06/17/2021

Introduction

Using JupyterLab on JupyterHub is one excellent web-based solution for the computational needs of a data science course, but it requires substantial efforts on the part of the people maintaining the software and the server, if not a hosted solution.

Another cloud-based solution is using the RStudio Cloud, which eliminates the need for software installation, setup and maintenance. Having students use RStudio in the cloud can minimize setup frustration for both teachers and students.

In this presentation, we demonstrate some key features of the RStudio Cloud for teachers and students who can use both R and Python in the same R Markdown notebook, similar to JupyterLab. For Python one needs the Reticulate R package, which is the R interface to Python.

What is RStudio Cloud?

RStudio Cloud is a hosted solution that provides users with access to the familiar RStudio IDE plus capabilities that make teaching easier. An example would be the ability to set up a Workspace for each course, something like a virtual classroom.

RStudio Cloud makes it easy to:

  • Implement quickly exploratory data analysis and visualizations in the browser.
  • Share projects with your class or research team.
  • Teach data science with R and Python.
  • Learn data science with interactive tutorials.
  • Create virtual classrooms in RStudio Cloud without any IT support.

RStudio Cloud Plans

With RStudio Cloud, there is nothing to set up by Instructors or IT, and no dedicated hardware or software installation is required. Instructors and students only need a browser and Internet access. RStudio Cloud offers:

  • Cloud-Free Plan for casual use, with 15 project hours per month, one shared space with 15 projects.

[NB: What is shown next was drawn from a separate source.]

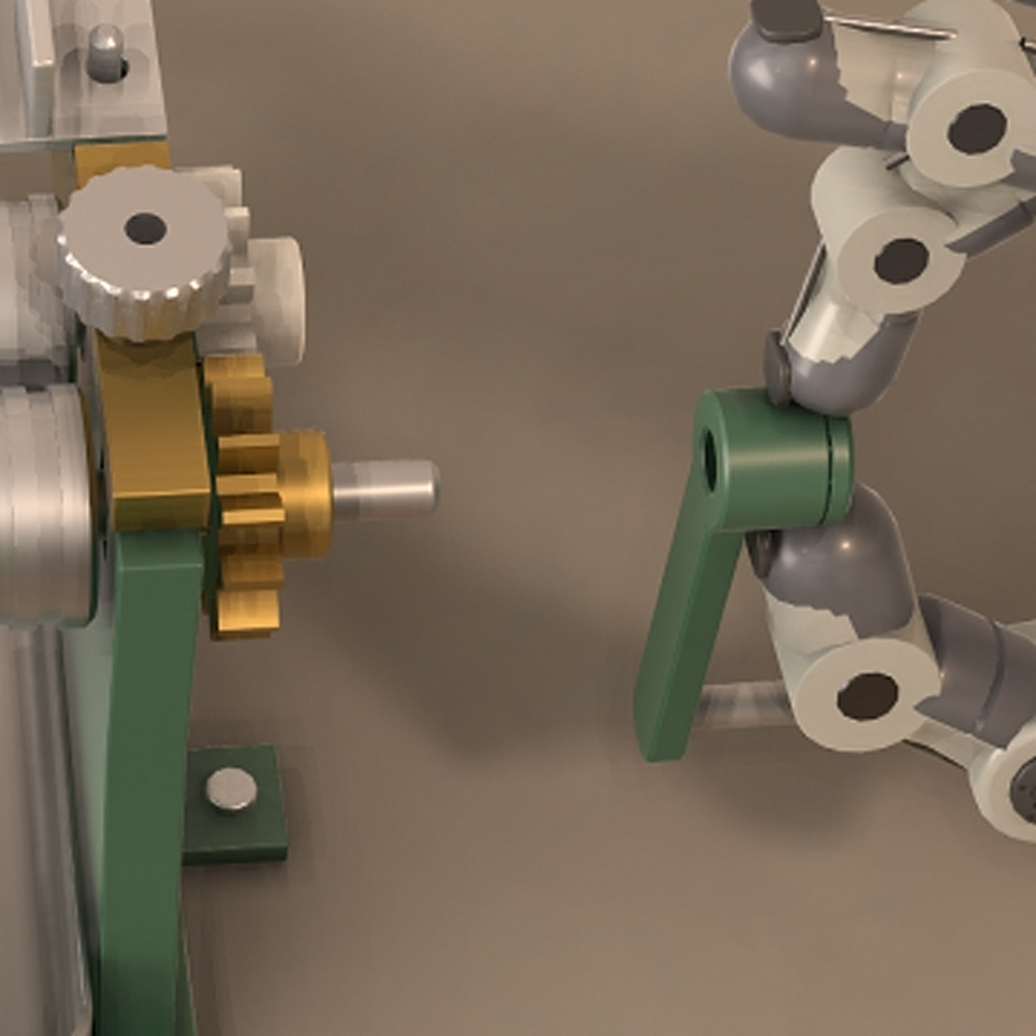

  • Cloud-Plus Plan for $5 a month, which includes 50 project hours per month, one shared space with 15 projects.

  • Cloud Instructor Plan for $15 a month, which includes 160 project hours per month and unlimited shared spaces and projects.

RStudio Cloud Workspaces and Projects

  • Workspace: Every RStudio Cloud user gets a personal workspace in which to create projects. You can also create private, shared spaces that function as virtual classrooms for courses and workshops.

  • Members: These are the users added by the instructor and they can access a given workspace. Members can be assigned different roles: instructor, student, TA and auditor.

  • Projects: One can create RStudio projects within a workspace that can consist of one or more R Markdown or other files like R and Python scripts. When teaching a class, projects can be used to create assignments, which are shared automatically in the student’s workspace. Instructors can peek into student projects and check on a student’s progress. A base project template can ensure the same packages and data in each new project created in the workspace, propagating forward a consistent environment. Thus, the students do not have to worry about installing any packages and data.

Adding Students to the Class Workspace

It is best to share the class link with your students and set the permission to contributors so that they can join your workspace and create a free RStudio Cloud account to access the virtual classroom. One can also add students manually by inviting the students to join the workspace by email.

The official role names in RStudio Cloud are the following:

  • admin: manage users, view, edit and manage all projects - the instructor role.
  • moderator: view, edit and manage all projects - the TA role.
  • contributor: create, edit and manage their own projects - the student role.
  • viewer: view projects shared with everyone - the auditor role.

The Base Project

Having a base project eliminates the need for students to install any packages!

Everything that you install and add to your base project propagates to all future student assignments.

  • R packages you want installed on all future student projects.
  • text or R markdown documents you want to appear in all student projects (e.g. code of conduct, turn-in instructions, etc.).
  • the base project applies to all projects created after the base project has been created, but it doesn’t apply retroactively.
  • the base project can be updated as many times as you like throughout the course, but the changes propagate only forward.

RStudio Cloud Test Class

Collaboration in the RStduio Cloud

The instructor can peek into a student’s project and can edit, write comments and run the student’s code.

Keep in mind though that two people cannot be in the same project (possibly workspace) at the same time. The good news is that this very useful collaboration feature will be rolled out around the end of the year.

Upcoming RStudio Cloud Features:

  • Python integration with Jupyter Notebooks. Expected Fall 2021.

  • Collaborative (simultaneous) editing. Expected end of 2021 or early 2022.

Conclusions

My experience with the RStudio Cloud has been very positive and I find it to be an excellent computational platform for teaching any course that uses R and Python, without the need to maintain a server and software that could be a huge burden on faculty if they don’t get any IT support, which is often the case, especially at smaller Colleges.

Over the last academic year, I used with great success the RStudio Cloud at both the lower and the upper-levels. RStudio (on the cloud and locally) has been a one-stop solution for all my computing and publication needs, both educational and research.

We also have a server and we do want to experiment by installing JupyterHub, RStudio Server Pro and RStudio Connect, but finding the time to do this enormous amount of work, without any IT support, well beyond our teaching, research and service duties is a big challenge.